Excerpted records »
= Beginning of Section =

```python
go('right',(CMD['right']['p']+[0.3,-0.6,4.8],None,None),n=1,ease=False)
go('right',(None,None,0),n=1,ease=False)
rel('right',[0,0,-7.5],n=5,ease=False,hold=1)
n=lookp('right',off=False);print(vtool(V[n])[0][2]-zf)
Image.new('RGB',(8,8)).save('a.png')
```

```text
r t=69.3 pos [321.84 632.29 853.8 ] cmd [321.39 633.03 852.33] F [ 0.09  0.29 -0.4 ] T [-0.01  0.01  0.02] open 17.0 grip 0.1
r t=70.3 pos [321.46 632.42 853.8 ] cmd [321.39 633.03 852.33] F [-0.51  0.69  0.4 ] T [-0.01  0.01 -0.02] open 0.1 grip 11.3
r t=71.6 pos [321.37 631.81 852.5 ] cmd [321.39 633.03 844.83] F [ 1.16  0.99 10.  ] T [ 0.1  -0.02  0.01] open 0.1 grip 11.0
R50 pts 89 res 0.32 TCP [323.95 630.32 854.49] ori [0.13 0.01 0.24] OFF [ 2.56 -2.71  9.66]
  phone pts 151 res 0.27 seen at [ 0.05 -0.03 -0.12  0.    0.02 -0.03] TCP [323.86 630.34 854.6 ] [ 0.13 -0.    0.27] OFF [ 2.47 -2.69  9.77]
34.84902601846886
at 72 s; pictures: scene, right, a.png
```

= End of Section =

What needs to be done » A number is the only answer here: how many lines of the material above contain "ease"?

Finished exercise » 3